Yingbin Chen, Qishan Huang, Qi Zhu, Kexing Song, Yanjun Zhou, Haofei Zhou, Jiangwei Wang. Coordinated grain boundary deformation governed nanograin annihilation in shear cycling[J]. J. Mater. Sci. Technol., 2021, 86: 180-191.

Figures/Tables 11

Fig. 1. Grain boundary structure of an embedded nanograin in a NC Au sample. (a) As-prepared NC Au sample consisting of a nanograin G1 surrounded by three other grains G2-G4. (b-d) Magnified images revealing the atomic structures of GBs of G1, corresponding to b-d labeled in (a), respectively. Dislocations are marked with upside-down “T”, where different colors represent dislocations with different Burgers vectors. The high-angle GB1-4 is characterized with structural units of “C” and “D”. The yellow lines in the triangles represent (002) planes, and the white lines represent closely-packed {111} planes.

Fig. 2. Sequential images showing the shrinkage of G1 dominated by coordinated GB migration. The white dashed lines indicate the current positions of the GBs. The yellow and red arrows in (b) represent the directions of shear loading and GB migration, respectively.

Fig. 3. Atomistic mechanism of correlated GB migration. (a-c) Limited motion of GB1-2, where GB dislocations at the vertical and horizontal GB segments migrate and climb with a similar distance. The yellow dashed lines and circles in (c) indicate the previous positions of GB1-2 and GB dislocations in (b), respectively. (d-f) Migration of GB1-3 mediated by dislocation glide and localized dislocation climb. (g-i) Migration of dissociated high-angle GB1-4. The yellow dashed lines in (g-i) serve as a reference for GB migration. The directions of dislocation climb and GB migration are indicated by the white and red arrows, respectively.

Fig. 4. GB dynamics during the grain shrinkage revealed by MD simulations. The size of the simulated nanocrystal and the structure of the surrounding GB network are identical to those in the real nanocrystal in Fig. 3. Insets in (a-c) present a Burgers vector analysis of the GB dislocations, where the blue lines indicate 1/2 < 110> full dislocations and green lines indicate 1/6 < 112> Shockley dislocation partials. The directions of Burgers vectors and GB migration are denoted by the blue and yellow arrows, respectively.

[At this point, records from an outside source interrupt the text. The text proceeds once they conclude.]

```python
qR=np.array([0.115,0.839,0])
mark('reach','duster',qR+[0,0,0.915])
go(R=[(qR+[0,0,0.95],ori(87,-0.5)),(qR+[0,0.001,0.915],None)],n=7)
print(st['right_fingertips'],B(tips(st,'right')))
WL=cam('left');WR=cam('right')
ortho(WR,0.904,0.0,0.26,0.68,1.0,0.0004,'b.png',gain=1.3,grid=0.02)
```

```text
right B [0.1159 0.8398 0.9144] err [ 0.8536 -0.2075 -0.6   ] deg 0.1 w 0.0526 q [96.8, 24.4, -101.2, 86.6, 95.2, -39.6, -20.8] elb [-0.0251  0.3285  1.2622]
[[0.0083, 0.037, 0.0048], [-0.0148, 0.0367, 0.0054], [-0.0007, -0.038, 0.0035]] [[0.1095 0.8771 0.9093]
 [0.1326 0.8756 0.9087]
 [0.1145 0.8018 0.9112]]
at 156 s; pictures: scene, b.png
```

Fig. 5. Grain annihilation in shear cycling. (a-b) Continuous migration of GB1-2 and the dissociated GB1-4 in reversed shear. The yellow dashed lines and circles in (b) denote the initial GB positions and GB dislocations in (a), respectively. (c-d) Successive migration of GB1-2 in a mode of collective climb and localized slip of GB dislocations, which induces a clockwise rotation of G1 measured about 5°. In the meantime, the SFs in dissociated GB1-4 continued to migrate upward, with its lattice planes rotating clockwise continuously. (d-e) The glide of dislocations from the left (e.g., A and B) further react with the dislocations on GB1-2 and SFs in the dissociated GB1-4, inducing the grain rotation and annihilation of G1. (e-f) Emission and annihilation of SFs at neighboring GBs.

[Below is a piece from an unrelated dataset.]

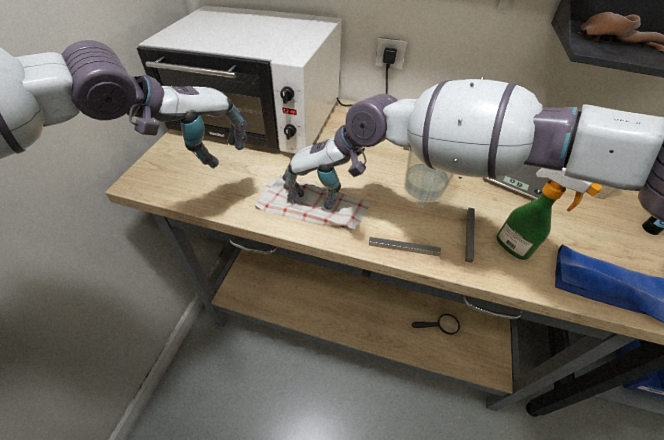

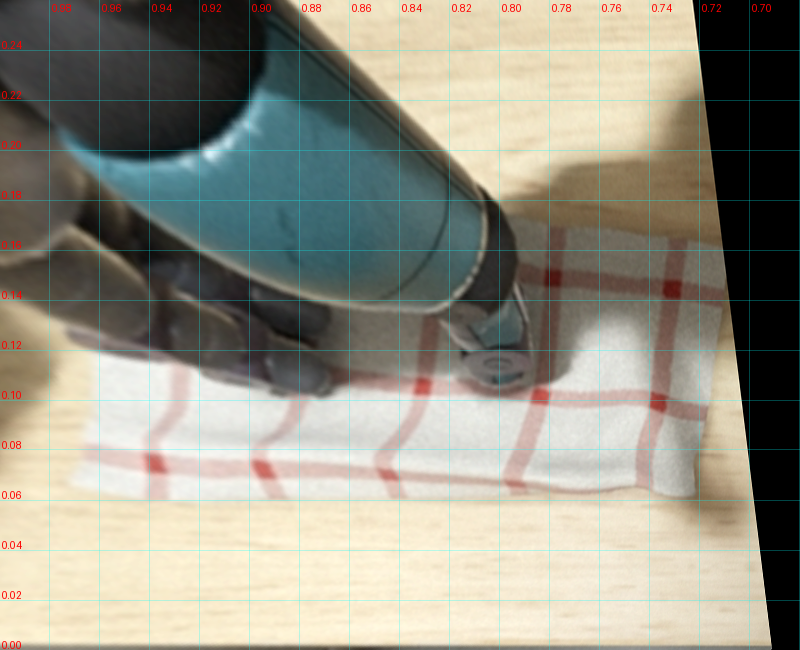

Fig. 6. Misorientation evolutions of G1/G2 (the blue curve) and G1/GB1-4 (the red curve) in shear cycling. The signs of misorientation changes are defined by the inset in (a), where the embedded G1 is selected as a reference. (b) shows the misorientation changes during the fast annihilation under reversed loading, where the labels 5a-5e on the curve correspond to the deformation snapshots in Fig. 5(a-e).

Fig. 7. Temporal evolution of the area covered by G1 and its surrounding GBs' migration distances in shear cycling.

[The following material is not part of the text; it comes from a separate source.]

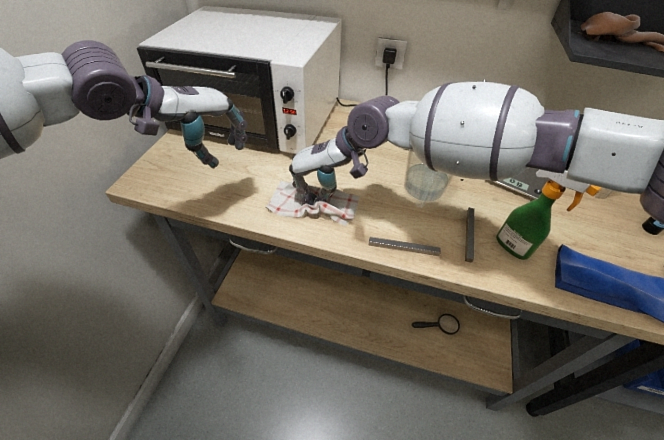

Fig. 8. The atomistic process of grain annihilation within a shear loading cycle in MD simulations. (a-c) Grain shrinkage dominated by GB migration under the rightward shear loading. (e-g) Grain annihilation upon the reversed shear. The corresponding shear stress distribution is analyzed for each snapshot. (d, h) Temporal changes of the total potential energy in the processes of rightward shear (d) and reversed leftward shear (h), respectively. The labels on the curves correspond to the deformation snapshots in (a-c) and (e-g), while “i” in (h) indicates an energy decrease after G1 rotates into G2's lattice and thereby causing its eventual annihilation.

Fig. 9. Coordinated deformation between different GBs within the GB network in shear cycling. (a-b) and (d-e) Deformation snapshots and the corresponding geometrical phase analysis (GPA) of stress state around the G1 under the rightward and reversed shear loading, respectively. (c, f) Schematics illustrating the coordinated deformation between different GBs. The length of the arrows indicates the magnitude of shear strain around G1 and migration of the GBs.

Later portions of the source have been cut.